Blacket's architectural practice was to be one of the most influential in Australia's history. His first articled pupil was William Kemp whose apprenticeship was interrupted when Blacket became Colonial Architect. During the 1860s, Blacket's son Owen began training, followed by Cyril in 1872 and the older son, Arthur, who worked in the "Blacket and Sons" business in the 1880s.

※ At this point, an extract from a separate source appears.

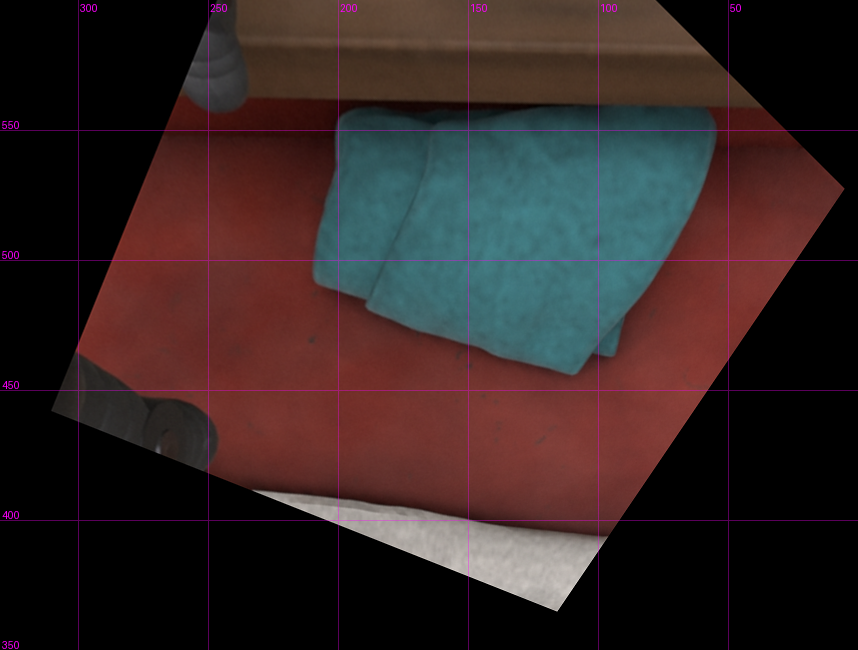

In 1880, Cyril travelled to England where he took his examination at the Royal Institute of British Architects, returning to Australia to put up his plate as "Cyril Blacket A.R.I.B.A.". In 1903, he was elected president of the New South Wales Institute of Architects. After Edmund's death, Cyril and Arthur worked for a time as "Blacket Brothers", the most famous building of this period being the Hunter Baillie Memorial Church, (1886) which from its position on the ridge pays homage across the suburbs of Annandale and Camperdown to their father's spire of St Stephen's, Newtown, on the parallel ridge. Cyril's other well-known work is the chapter-house for St. Andrew's Cathedral. Two later Blackets, Cyril's son Pendril and Harold Wilfred Blacket were to follow the family tradition as architects.

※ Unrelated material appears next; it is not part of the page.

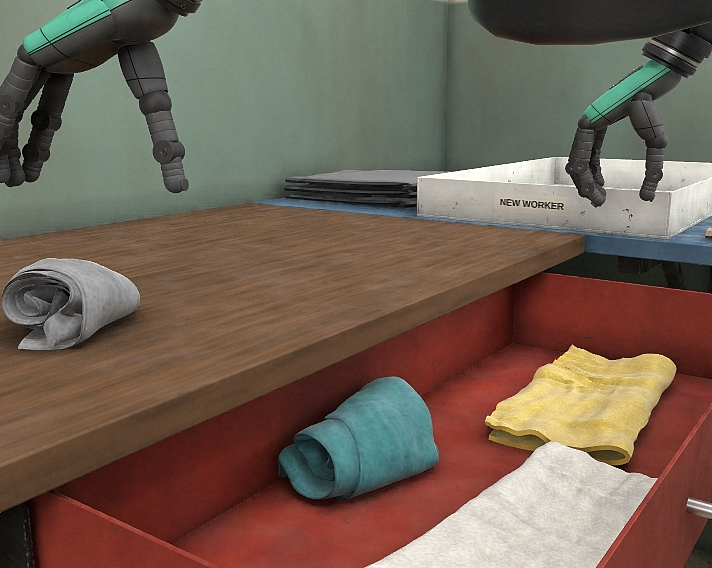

During the 1850s, Blacket employed James Barnet, who had emigrated from Scotland, having studied architecture under C.J. Richardson. He worked for Blacket as Clerk of Works for Sydney University, and it has been suggested that the massive hammer-beam roof of the Great Hall may have been his design. Barnet was to become the most successful of the Colonial Architects, with many of his public buildings still serving their original purposes.

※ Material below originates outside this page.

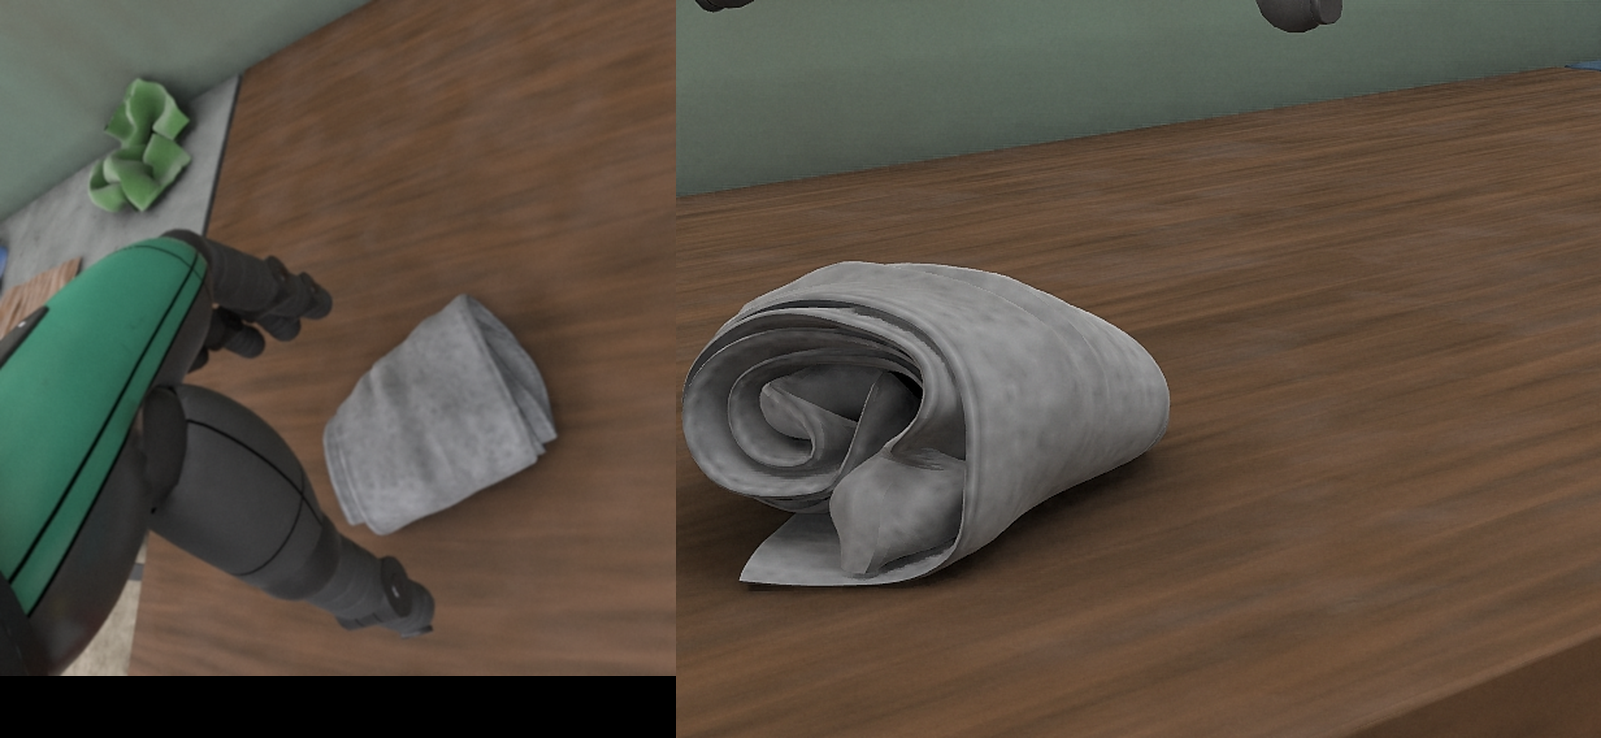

Of all the architects associated with Blacket, the one who would become most famous was John Horbury Hunt, who worked with him from 1863 to 1868. It was at this time, that Blacket's architecture developed bolder forms, based upon Norman, Transitional and Early French Gothic architecture, rather than the more refined Gothic. This is particularly noticeable in the presence of simple round windows divided by four circles of tracery in the gables of several churches of this time. Blacket permitted his staff to enter competitions, and it was while at Blacket's office that Horbury Hunt won the commission for Newcastle Cathedral, to be executed in his preferred material of brick. The brick church at Tumut, consecrated in 1873, is ascribed to Blacket, but appears to owe much to Hunt. Hunt, who lived most of his early life in North America, had previously worked under Edward Clarke Cabot. One of innovations that he introduced to Australian architecture while working for Blacket was the saw-tooth roof for industrial building, which was employed at Mort's Woolstore. Hunt appears to have been influenced by the Arts and Crafts Movement, particularly Philip Webb, and ultimately he created buildings of great originality such as the Anglican Cathedrals of Cathedrals of Grafton and Armidale.